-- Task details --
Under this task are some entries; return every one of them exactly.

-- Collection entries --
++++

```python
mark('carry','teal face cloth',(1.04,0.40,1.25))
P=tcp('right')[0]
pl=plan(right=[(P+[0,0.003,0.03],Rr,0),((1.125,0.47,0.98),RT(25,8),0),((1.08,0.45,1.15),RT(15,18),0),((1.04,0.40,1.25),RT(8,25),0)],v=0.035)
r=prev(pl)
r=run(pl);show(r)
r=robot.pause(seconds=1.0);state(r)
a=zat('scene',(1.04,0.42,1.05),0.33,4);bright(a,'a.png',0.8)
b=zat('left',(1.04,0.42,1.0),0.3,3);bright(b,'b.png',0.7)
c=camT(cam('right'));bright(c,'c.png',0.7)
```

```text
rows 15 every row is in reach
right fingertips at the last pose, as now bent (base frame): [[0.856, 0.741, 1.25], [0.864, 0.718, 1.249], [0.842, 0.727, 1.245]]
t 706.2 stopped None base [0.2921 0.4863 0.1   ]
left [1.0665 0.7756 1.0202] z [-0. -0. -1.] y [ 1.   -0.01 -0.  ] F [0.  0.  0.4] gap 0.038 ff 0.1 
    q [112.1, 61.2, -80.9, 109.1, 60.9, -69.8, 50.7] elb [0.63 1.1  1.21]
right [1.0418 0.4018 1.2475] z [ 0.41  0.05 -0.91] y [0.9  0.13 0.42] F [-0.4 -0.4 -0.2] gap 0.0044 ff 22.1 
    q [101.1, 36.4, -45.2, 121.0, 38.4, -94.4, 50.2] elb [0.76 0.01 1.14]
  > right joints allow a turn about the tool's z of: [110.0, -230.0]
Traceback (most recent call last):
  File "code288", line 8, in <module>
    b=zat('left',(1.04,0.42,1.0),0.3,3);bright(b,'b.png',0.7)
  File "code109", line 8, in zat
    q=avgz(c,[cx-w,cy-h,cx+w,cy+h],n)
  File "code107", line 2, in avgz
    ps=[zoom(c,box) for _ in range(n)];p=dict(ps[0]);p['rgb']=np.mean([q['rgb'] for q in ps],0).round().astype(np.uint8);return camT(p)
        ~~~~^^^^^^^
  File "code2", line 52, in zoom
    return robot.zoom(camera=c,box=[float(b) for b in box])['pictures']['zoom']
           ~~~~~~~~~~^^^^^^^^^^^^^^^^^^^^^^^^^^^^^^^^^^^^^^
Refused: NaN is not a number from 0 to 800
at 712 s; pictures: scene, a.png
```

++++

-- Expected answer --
```python
mark('carry','teal face cloth',(1.04,0.40,1.25))
P=tcp('right')[0]
pl=plan(right=[(P+[0,0.003,0.03],Rr,0),((1.125,0.47,0.98),RT(25,8),0),((1.08,0.45,1.15),RT(15,18),0),((1.04,0.40,1.25),RT(8,25),0)],v=0.035)
r=prev(pl)
r=run(pl);show(r)
r=robot.pause(seconds=1.0);state(r)
a=zat('scene',(1.04,0.42,1.05),0.33,4);bright(a,'a.png',0.8)
b=zat('left',(1.04,0.42,1.0),0.3,3);bright(b,'b.png',0.7)
c=camT(cam('right'));bright(c,'c.png',0.7)
```

```text
rows 15 every row is in reach
right fingertips at the last pose, as now bent (base frame): [[0.856, 0.741, 1.25], [0.864, 0.718, 1.249], [0.842, 0.727, 1.245]]
t 706.2 stopped None base [0.2921 0.4863 0.1   ]
left [1.0665 0.7756 1.0202] z [-0. -0. -1.] y [ 1.   -0.01 -0.  ] F [0.  0.  0.4] gap 0.038 ff 0.1 
    q [112.1, 61.2, -80.9, 109.1, 60.9, -69.8, 50.7] elb [0.63 1.1  1.21]
right [1.0418 0.4018 1.2475] z [ 0.41  0.05 -0.91] y [0.9  0.13 0.42] F [-0.4 -0.4 -0.2] gap 0.0044 ff 22.1 
    q [101.1, 36.4, -45.2, 121.0, 38.4, -94.4, 50.2] elb [0.76 0.01 1.14]
  > right joints allow a turn about the tool's z of: [110.0, -230.0]
Traceback (most recent call last):
  File "code288", line 8, in <module>
    b=zat('left',(1.04,0.42,1.0),0.3,3);bright(b,'b.png',0.7)
  File "code109", line 8, in zat
    q=avgz(c,[cx-w,cy-h,cx+w,cy+h],n)
  File "code107", line 2, in avgz
    ps=[zoom(c,box) for _ in range(n)];p=dict(ps[0]);p['rgb']=np.mean([q['rgb'] for q in ps],0).round().astype(np.uint8);return camT(p)
        ~~~~^^^^^^^
  File "code2", line 52, in zoom
    return robot.zoom(camera=c,box=[float(b) for b in box])['pictures']['zoom']
           ~~~~~~~~~~^^^^^^^^^^^^^^^^^^^^^^^^^^^^^^^^^^^^^^
Refused: NaN is not a number from 0 to 800
at 712 s; pictures: scene, a.png
```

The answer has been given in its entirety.